Department of Pharmacology, Weill Cornell Medical College, New York, NY 10065, USA.
J Pharmacol Exp Ther. 2012 Oct;343(1):97-105. doi: 10.1124/jpet.112.196626. Epub 2012 Jul 3.
During myocardial ischemia/reperfusion, lipid peroxidation leads to the formation of toxic aldehydes that contribute to ischemic dysfunction.
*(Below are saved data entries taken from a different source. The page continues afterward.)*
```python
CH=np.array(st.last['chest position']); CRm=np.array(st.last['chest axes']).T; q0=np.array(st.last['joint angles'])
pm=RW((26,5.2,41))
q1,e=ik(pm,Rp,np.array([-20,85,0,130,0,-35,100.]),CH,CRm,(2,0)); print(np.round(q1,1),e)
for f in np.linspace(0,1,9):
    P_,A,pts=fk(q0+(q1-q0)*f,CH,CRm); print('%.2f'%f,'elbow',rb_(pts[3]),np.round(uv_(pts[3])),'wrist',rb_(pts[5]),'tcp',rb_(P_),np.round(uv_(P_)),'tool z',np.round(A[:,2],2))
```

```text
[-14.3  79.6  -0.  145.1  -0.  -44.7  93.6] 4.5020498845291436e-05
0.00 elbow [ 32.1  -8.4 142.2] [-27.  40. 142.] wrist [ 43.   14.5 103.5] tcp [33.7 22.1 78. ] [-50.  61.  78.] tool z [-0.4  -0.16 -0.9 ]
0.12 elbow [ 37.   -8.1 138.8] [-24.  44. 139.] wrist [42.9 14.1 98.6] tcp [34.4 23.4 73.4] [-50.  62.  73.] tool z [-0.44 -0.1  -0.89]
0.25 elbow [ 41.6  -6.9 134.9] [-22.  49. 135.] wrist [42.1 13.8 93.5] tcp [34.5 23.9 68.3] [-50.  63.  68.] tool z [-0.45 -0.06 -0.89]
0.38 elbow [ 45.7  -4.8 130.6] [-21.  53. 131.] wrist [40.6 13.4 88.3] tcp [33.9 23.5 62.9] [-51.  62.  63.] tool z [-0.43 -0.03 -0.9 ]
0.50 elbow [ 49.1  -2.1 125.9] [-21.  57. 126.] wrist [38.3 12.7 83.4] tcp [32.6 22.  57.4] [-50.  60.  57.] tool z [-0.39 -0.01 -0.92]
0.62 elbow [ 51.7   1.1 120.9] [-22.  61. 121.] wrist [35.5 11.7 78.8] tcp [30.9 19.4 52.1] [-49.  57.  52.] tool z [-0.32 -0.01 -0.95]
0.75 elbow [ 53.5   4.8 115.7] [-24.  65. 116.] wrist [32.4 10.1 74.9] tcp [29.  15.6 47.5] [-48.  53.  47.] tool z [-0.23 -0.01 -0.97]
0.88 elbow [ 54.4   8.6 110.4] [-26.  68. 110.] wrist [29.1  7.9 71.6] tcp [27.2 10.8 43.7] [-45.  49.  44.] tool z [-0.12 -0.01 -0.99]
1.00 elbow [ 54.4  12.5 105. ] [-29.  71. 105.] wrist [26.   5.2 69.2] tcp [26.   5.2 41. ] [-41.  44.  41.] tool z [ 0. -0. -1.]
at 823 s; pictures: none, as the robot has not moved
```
Mitochondrial aldehyde dehydrogenase type 2 (ALDH2) alleviates ischemic heart damage and reperfusion arrhythmias via aldehyde detoxification. Because excessive norepinephrine release in the heart is a pivotal arrhythmogenic mechanism, we hypothesized that neuronal ALDH2 activation might diminish ischemic norepinephrine release. Incubation of cardiac sympathetic nerve endings with acetaldehyde, at concentrations achieved in myocardial ischemia, caused a concentration-dependent increase in norepinephrine release. A major increase in norepinephrine release also occurred when sympathetic nerve endings were incubated in hypoxic conditions. ALDH2 activation substantially reduced acetaldehyde- and hypoxia-induced norepinephrine release, an action prevented by inhibition of ALDH2 or protein kinase Cε (PKCε). Selective activation of G(i/o)-coupled adenosine A(1), A(3), or histamine H(3) receptors markedly inhibited both acetaldehyde- and hypoxia-induced norepinephrine release. These effects were also abolished by PKCε and/or ALDH2 inhibition. Moreover, A(1)-, A(3)-, or H(3)-receptor activation increased ALDH2 activity in a sympathetic neuron model (differentiated PC12 cells stably transfected with H(3) receptors). This action was prevented by the inhibition of PKCε and ALDH2. Our findings suggest the existence in sympathetic neurons of a protective pathway initiated by A(1)-, A(3)-, and H(3)-receptor activation by adenosine and histamine released in close proximity of these terminals. This pathway comprises the sequential activation of PKCε and ALDH2, culminating in aldehyde detoxification and inhibition of hypoxic norepinephrine release. Thus, pharmacological activation of PKCε and ALDH2 in cardiac sympathetic nerves may have significant protective effects by alleviating norepinephrine-induced life-threatening arrhythmias that characterize myocardial ischemia/reperfusion.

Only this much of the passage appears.